Several studies have analyzed the fish community structure along an upstream-downstream gradient in order to predict species richness based on measurements such as altitude, order, stream gradient, distance from source (Platts, 1979; Beecher et al., 1988; Oberdorff & Porcher, 1992). These abiotic factors can influence not only species richness but also trophic composition (Schlosser, 1982; Angermeier & Karr, 1983). In many studies, the number of species increased downstream with a marked difference in species richness between the headwater and downstream zones. These patterns of community structure have been attributed to two complementary processes that occur at different spatial scales: biotic zonation and continuous addition of species (Rahel & Hubert, 1991).

Biotic zonation refers to communities distributed along a stream as a result of discontinuity in geomorphology or temperature (Hawkes, 1975). These biotic zones provide a useful basis to classify different sections of a river, named after the dominant fish species in each zone.

Species addition is defined as an increase in the community complexity due to the presence of new species. New species are added because of the increase in living space, as well as habitat diversity and increased environmental stability downstream (Horwitz, 1978; Beecher et al., 1988; Oberdorff et al., 1993).

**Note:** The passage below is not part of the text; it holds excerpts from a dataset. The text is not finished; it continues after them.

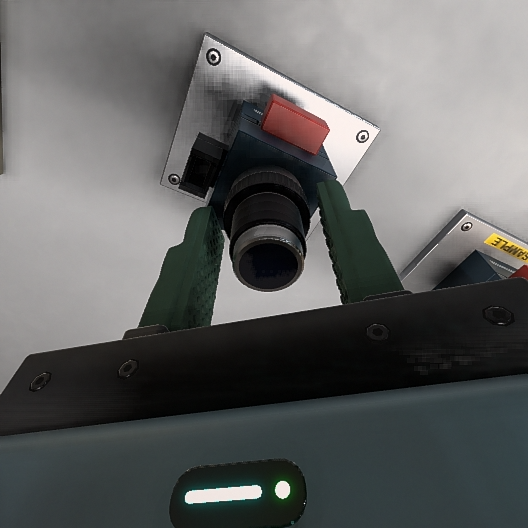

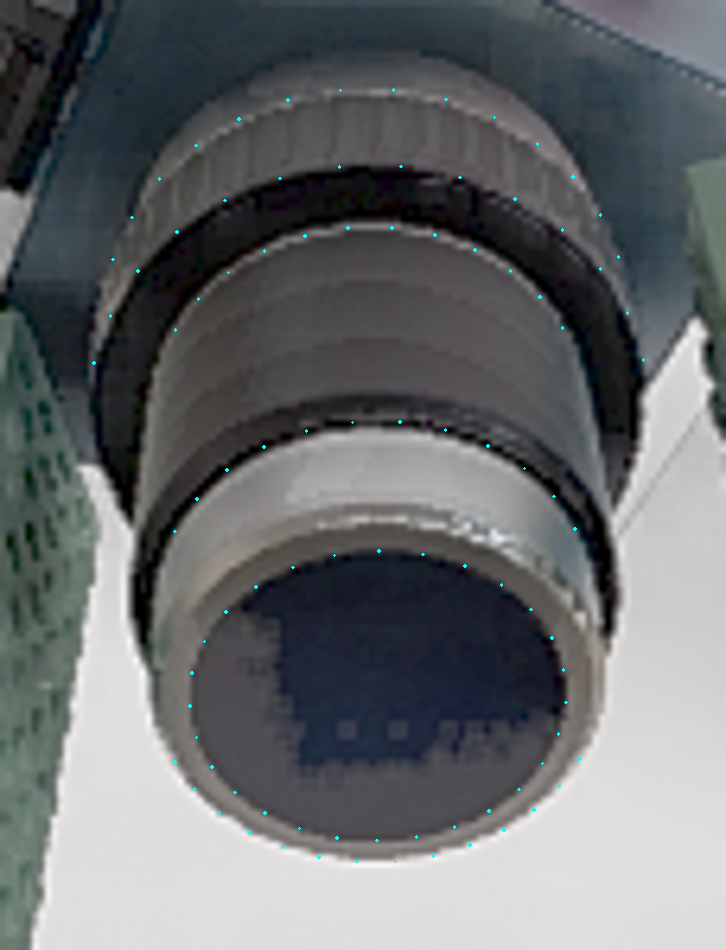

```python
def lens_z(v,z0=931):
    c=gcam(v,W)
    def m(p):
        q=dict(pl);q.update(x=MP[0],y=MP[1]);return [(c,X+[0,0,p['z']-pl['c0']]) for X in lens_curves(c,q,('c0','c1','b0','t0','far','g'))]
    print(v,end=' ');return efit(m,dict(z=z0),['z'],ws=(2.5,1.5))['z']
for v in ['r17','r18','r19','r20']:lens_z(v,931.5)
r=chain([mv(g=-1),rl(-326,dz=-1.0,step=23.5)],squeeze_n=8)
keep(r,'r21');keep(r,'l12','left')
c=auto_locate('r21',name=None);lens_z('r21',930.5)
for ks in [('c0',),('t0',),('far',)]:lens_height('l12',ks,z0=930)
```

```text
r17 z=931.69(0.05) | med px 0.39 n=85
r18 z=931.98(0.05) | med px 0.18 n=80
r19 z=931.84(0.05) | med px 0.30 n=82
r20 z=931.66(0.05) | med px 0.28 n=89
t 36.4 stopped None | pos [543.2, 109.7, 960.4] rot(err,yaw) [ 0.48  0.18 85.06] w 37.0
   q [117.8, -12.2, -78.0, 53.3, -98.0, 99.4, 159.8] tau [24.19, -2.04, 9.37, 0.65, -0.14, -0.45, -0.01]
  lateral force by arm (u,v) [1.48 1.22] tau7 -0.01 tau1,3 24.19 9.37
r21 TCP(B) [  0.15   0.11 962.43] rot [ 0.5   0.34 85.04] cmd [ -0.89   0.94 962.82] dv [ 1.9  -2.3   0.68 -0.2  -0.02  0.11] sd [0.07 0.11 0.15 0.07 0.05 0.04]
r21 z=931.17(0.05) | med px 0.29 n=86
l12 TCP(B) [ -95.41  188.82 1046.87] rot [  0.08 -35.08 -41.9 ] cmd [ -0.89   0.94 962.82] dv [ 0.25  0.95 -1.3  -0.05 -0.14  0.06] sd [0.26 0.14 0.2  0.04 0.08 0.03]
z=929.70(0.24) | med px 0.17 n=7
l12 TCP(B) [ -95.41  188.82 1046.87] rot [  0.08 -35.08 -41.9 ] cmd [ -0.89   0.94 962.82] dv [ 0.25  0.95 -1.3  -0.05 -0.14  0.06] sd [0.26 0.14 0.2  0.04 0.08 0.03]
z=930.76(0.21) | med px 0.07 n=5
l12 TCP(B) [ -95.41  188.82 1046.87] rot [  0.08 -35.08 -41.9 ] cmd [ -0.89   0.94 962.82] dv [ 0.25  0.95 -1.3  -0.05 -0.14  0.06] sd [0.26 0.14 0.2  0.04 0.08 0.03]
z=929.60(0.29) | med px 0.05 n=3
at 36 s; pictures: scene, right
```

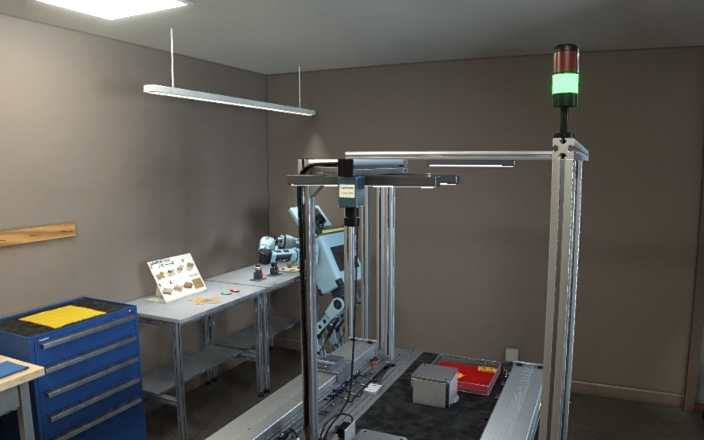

The knowledge of the ichthyo-fauna of the province of Córdoba has increased noticeably in the last few years (Haro & Bistoni, 1996; Haro et al., 1996). Yet, the distribution of fish communities and the factors influencing this distribution are still unknown. Our main goals were to analyze the variation in fish species richness and the trophic composition along an upstream-downstream gradient and to identify the factors associated with the pattern observed in rivers of the eastern region of the province of Córdoba.



The studied rivers were: Primero (Suquía), Segundo (Xanaes), Tercero (Calamuchita) and Cuarto (Chocancharagua) with origin in the mountain range of Sierras Grandes (Fig. 1). The first two streams are closed basins which flow into the Mar Chiquita Lake and the Tercero and Cuarto rivers are open systems connected with Paraná River (Vázquez et al., 1979).

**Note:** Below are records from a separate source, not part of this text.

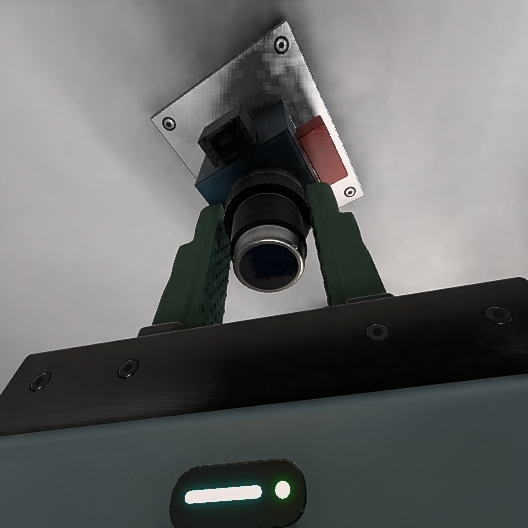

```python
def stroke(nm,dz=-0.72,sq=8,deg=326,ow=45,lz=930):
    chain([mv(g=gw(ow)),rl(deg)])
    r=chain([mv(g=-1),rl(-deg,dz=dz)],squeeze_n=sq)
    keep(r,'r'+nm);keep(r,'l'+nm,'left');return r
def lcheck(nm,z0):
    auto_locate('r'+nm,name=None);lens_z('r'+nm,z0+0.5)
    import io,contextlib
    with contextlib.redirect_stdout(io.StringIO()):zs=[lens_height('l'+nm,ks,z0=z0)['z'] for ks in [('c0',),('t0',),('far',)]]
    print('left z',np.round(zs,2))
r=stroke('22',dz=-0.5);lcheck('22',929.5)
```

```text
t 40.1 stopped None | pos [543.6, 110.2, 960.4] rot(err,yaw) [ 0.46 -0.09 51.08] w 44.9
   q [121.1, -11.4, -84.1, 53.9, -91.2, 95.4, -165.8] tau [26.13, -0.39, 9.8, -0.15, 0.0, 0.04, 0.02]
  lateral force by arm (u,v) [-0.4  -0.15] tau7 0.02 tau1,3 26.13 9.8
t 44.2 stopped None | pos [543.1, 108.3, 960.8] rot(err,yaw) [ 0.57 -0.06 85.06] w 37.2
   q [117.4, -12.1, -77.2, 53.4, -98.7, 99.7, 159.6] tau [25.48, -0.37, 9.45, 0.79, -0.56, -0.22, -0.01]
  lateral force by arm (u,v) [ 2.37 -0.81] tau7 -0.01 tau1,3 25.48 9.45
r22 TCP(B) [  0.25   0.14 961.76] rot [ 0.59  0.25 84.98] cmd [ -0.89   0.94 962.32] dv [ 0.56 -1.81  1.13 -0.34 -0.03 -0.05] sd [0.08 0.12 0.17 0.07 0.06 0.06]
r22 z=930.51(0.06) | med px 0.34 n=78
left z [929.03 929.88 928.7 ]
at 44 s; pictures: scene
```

The species richness of these lotic systems was estimated from the following papers:

  1. Basin of Primero River. Data from 15 localities taken from Haro et al. (1986); Haro & Bistoni (1994); Haro et al. (1996); Bistoni et al. (1999); Hued & Bistoni (2001).
  2. Basin of Segundo River. Data from 9 localities taken from Haro et al. (1987); Haro & Bistoni (1994); Haro & Bistoni (1996).
  3. Basin of Tercero River. Data from 10 localities taken from Haro et al. (1996); Videla & Bistoni (1999).
  4. Basin of Cuarto River. Data from 8 localities taken from Haro et al. (1991); Haro & Bistoni (1996).

In the above mentioned studies, fish were collected for at least a year, in all habitat types present, in order to obtain a representative sample of the fish assemblage. Fish species were captured with trawl nets, gillnets, "atarraya", handnets, fishing rods and electrofisher. The physical parameters estimated were: altitude (from 75 to 1,400 m above sea level), distance from source (from 4.25 to 350 km) and stream order (1 to 5). These parameters were obtained from topographic maps with a scale of 1:50,000. We determined the order of the different sections of the rivers following the Strahler Method (Boulton & Brock, 2001).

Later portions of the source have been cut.